The Bike That Wants to Replace Your Car... and Your Hardtail

A deep dive on the Bombtrack Beyond+ Midtail, a bike blending cargo-hauling utility with modern, off-road bikepacking capability. Is this the ultimate "do-it-all" rig?

The Bike That Wants to Replace Your Car... and Your Hardtail

I spend a lot of time thinking about the "N+1" bike problem. It’s the playful justification for owning a fleet of specialized tools: a road bike for speed, a gravel bike for long mixed-surface days, a hardtail for singletrack. But I’ve always felt there's a missing category, one that I'd call "U+1"—the "Utility" bike. This is the bike for the rest of life: the grocery runs, the hardware store trips, the rides to the park with a kid. The problem is that most utility bikes are just that: utilitarian. They're heavy, ride like a bus, and aren't exactly "fun." You’d never dream of taking one on a proper adventure.

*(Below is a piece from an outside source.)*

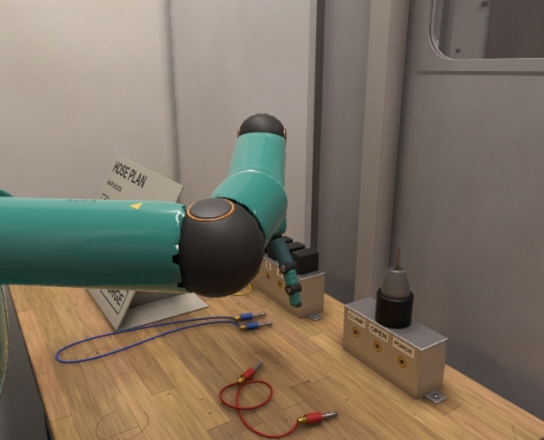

This is why I’m so endlessly fascinated by the emerging category of "midtail" cargo bikes, and this new Bombtrack Beyond+ Midtail looks like a near-perfect example of the concept. It seems to be asking a compelling question: What if your utility bike was also your adventure bike?

At first glance, it’s a cargo bike. The "midtail" name refers to its extended 580mm chainstays and the beefy, 60-centimeter-long integrated rear rack. This isn't just a rack bolted onto a frame; it's a core, structural part of the bike. Bombtrack says it's ideal for a pair of child seats or four panniers. This is the "utility" part, and it's a serious proposition. It’s a bike designed to haul significant, life-sized loads without flinching. It even comes with a kickstand.

But then you look closer, and the "Beyond+" DNA—Bombtrack's adventure-touring line—is everywhere. This is not just a beefed-up commuter.

The frame is suspension-corrected for a 120mm to 130mm fork. The tire clearance is massive, fitting a full-on 29" x 3.0" tire. It has boost spacing and a UDH, making it compatible with any modern mountain bike drivetrain. It has internal routing for a dropper post. The build kit includes a Shimano Deore 4-piston front brake. This isn't the spec you put on a bike that's just meant to grab milk. This is the spec you put on a bike that's designed to be ridden, loaded, down a bumpy mountain descent.

What I find most compelling is how Bombtrack has apparently synthesized these two opposing design philosophies—cargo hauler and off-road explorer—into a single, cohesive frame. The downtube is quadruple-butted, making it incredibly stiff at the headtube junction to manage all that front-end load, whether from a suspension fork or a loaded-down rigid fork. And the mounts... my god, the mounts. There are three-pack mounts on the fork, on the downtube, inside the main triangle, on the back of the seat tube, and even on the rear rack stays. This thing is a blank canvas for the most imaginative bikepacker.

The geometry and build kit tell the rest of the story. The headtube angle is a stable 68.5°, and the bottom bracket is a very low 80mm drop. This is a bike designed to feel planted and secure, not twitchy. The drivetrain is a complete, no-fuss Shimano Deore 12-speed group with a massive 10-51T cassette. This is a crucial, practical choice. Bombtrack knows you’re going to be hauling 50+ pounds of gear (or kids) up a steep climb, and they’ve given you the climbing gear to do it.

So, who is this bike for? It seems to be for someone like me—someone who wants to integrate a bike more fully into their daily life but refuses to give up the call of the trail. It’s for the parent who wants to drop their kid off at daycare and then keep riding right onto the singletrack. It’s for the round-the-world tourist who needs to carry four panniers and tackle rough fire roads.

At $3,299.99 for the complete (or $1,279.99 for the frameset), it's a significant investment. But when I think about what it's designed to do, the price seems rational. It's not just a bike; it's a platform. It's a car-replacer that can also replace your hardtail. With only 100 frames in the first batch and a February 2026 delivery, it’s also going to be an elusive one. More than anything, the Beyond+ Midtail feels like a definitive statement: utility and adventure don't have to be mutually exclusive.